Chamber of Commerce: Fill 11.3M Open American Jobs with Foreign Workers

Spencer Platt/Getty Images
Spencer Platt/Getty Images

Executives at the United States Chamber of Commerce are urging President Joe Biden and Congress to double legal immigration levels so that the nation’s 11.3 million job openings can be filled by foreign workers rather than jobless Americans on the sidelines of the labor market.

This week, the Bureau of Labor Statistics revealed that employers across the U.S. had about 11.3 million job openings in the month of January. In February, there were 11.7 million Americans who were unemployed or out of the labor force altogether but who want full-time work.

Another 4.1 million Americans are underemployed, accepting part-time jobs but wanting full-time employment.

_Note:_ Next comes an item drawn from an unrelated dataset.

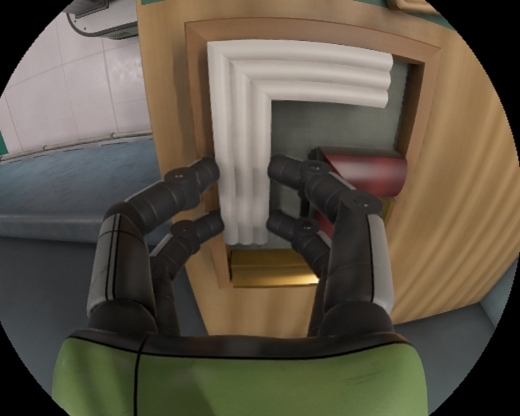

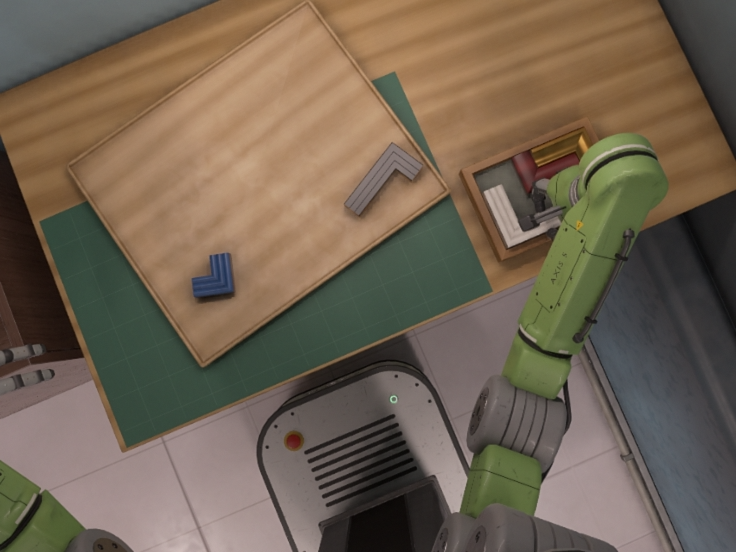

In a statement, the Chamber’s Executive Vice President, Neil Bradley, said lawmakers ought to prioritize imported, foreign workers for job openings — suggesting that there are more job openings than Americans looking for work.

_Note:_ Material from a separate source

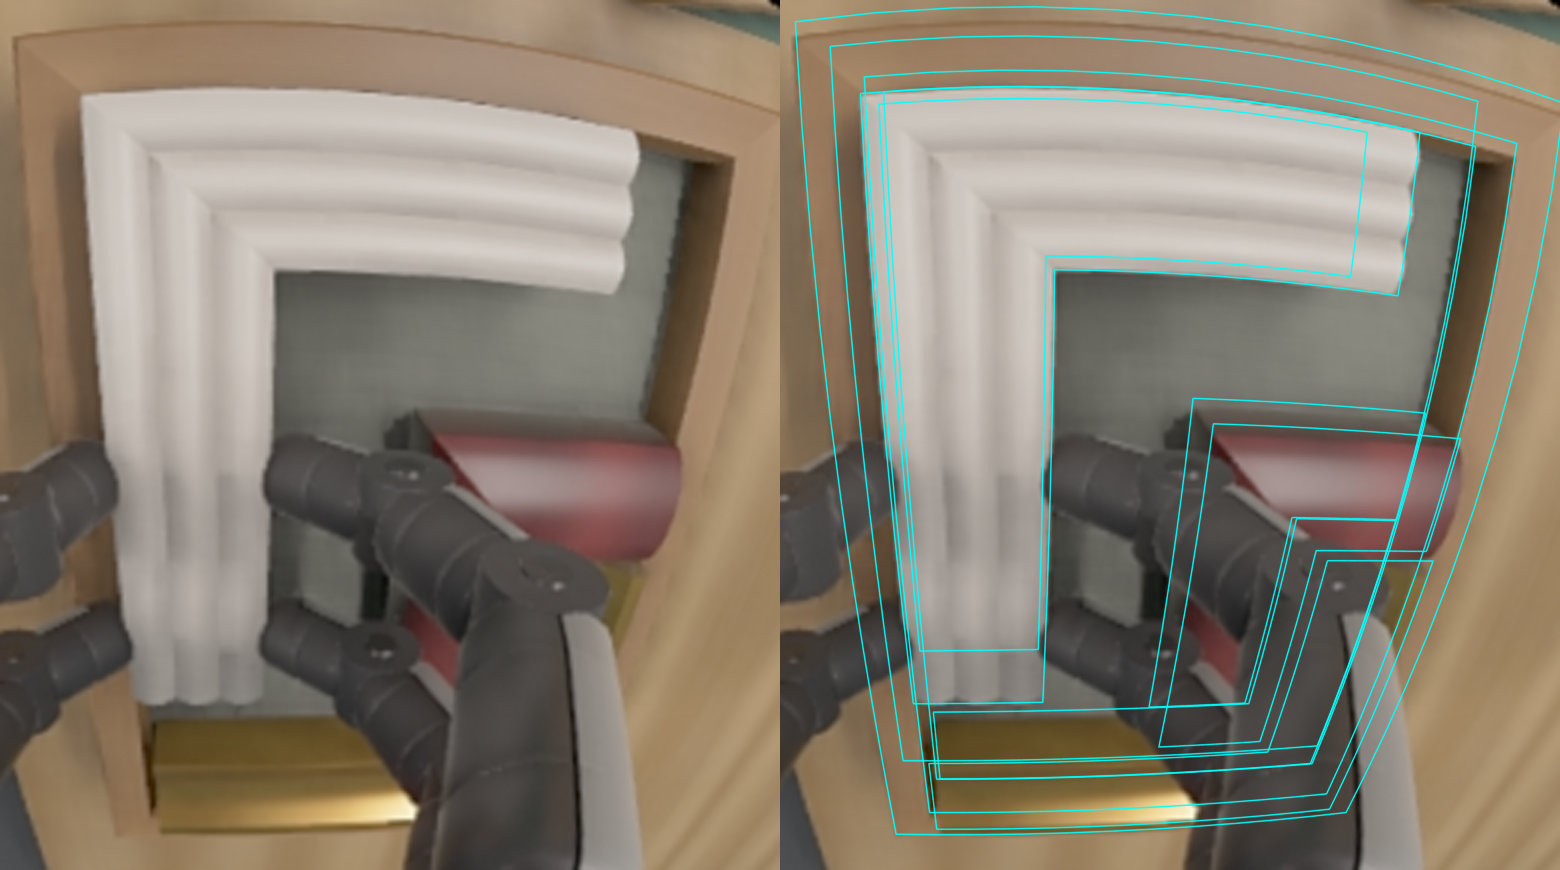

“One reason for the shortfall is decreased legal immigration,” Bradley said in a statement. “It is past time for Congress to act to modernize our broken immigration system … we can’t get inflation under control, unclog our supply chains, or fully grow our economy and remain competitive unless we welcome more people into our country to fill these jobs.”

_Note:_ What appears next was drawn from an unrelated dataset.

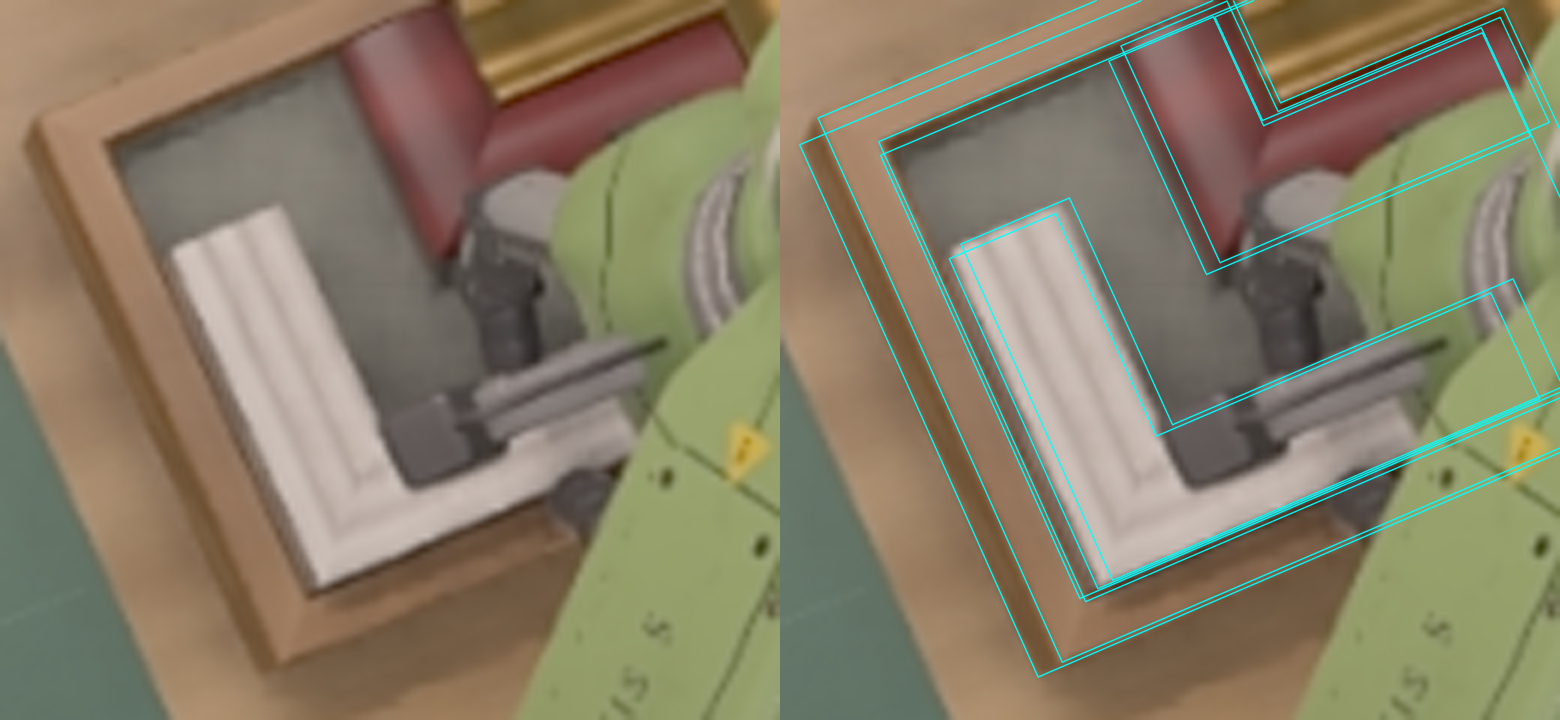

The Chamber, which lobbies on behalf of multinational corporations, consistently fights against tight labor markets which boost U.S. wages and tilts the economy toward employees over employers. A Pew Research Center survey this week found that 63 percent of employees who quit their jobs last year did so because the pay was too low — an indication of a flooded labor market.

Such flooded labor markets from mass legal immigration to the U.S. have had a devastating impact on the nation’s working and middle class, while redistributing billions in wealth to the highest earners, big businesses, real estate investors, and Wall Street, as well as driving capital out of small communities to the coasts.

While creating an economy that tilts in favor of employers, the economic model helped keep wages stagnant for decades. From 1979 to 2013, wage growth for the bottom 90 percent of Americans grew just 15 percent. Meanwhile, wage growth for the top one percent of Americans was nearly 140 percent higher.

Researchers have found that a flooded labor market can easily diminish job opportunities and wages for Americans.

One particular study by the Center for Immigration Studies’ Steven Camarota revealed that for every one percent increase in the immigrant portion of an American workers’ occupation, their weekly wages are cut by perhaps 0.5 percent. This means the average native-born American worker today has his weekly wages reduced by potentially 8.75 percent as more than 17 percent of the workforce is foreign-born.

Already, the U.S. gives out 1.2 million green cards to foreign nationals annually. In addition, about 1.5 million temporary work visas are rewarded to foreign nationals to take American jobs. Moreover, the U.S. saw more than two million border crossers and illegal aliens arrive at its southern border last year.

Legal immigration levels have driven the U.S. population to a record 331.9 million, including the largest foreign-born population in the nation’s history at 46.6 million.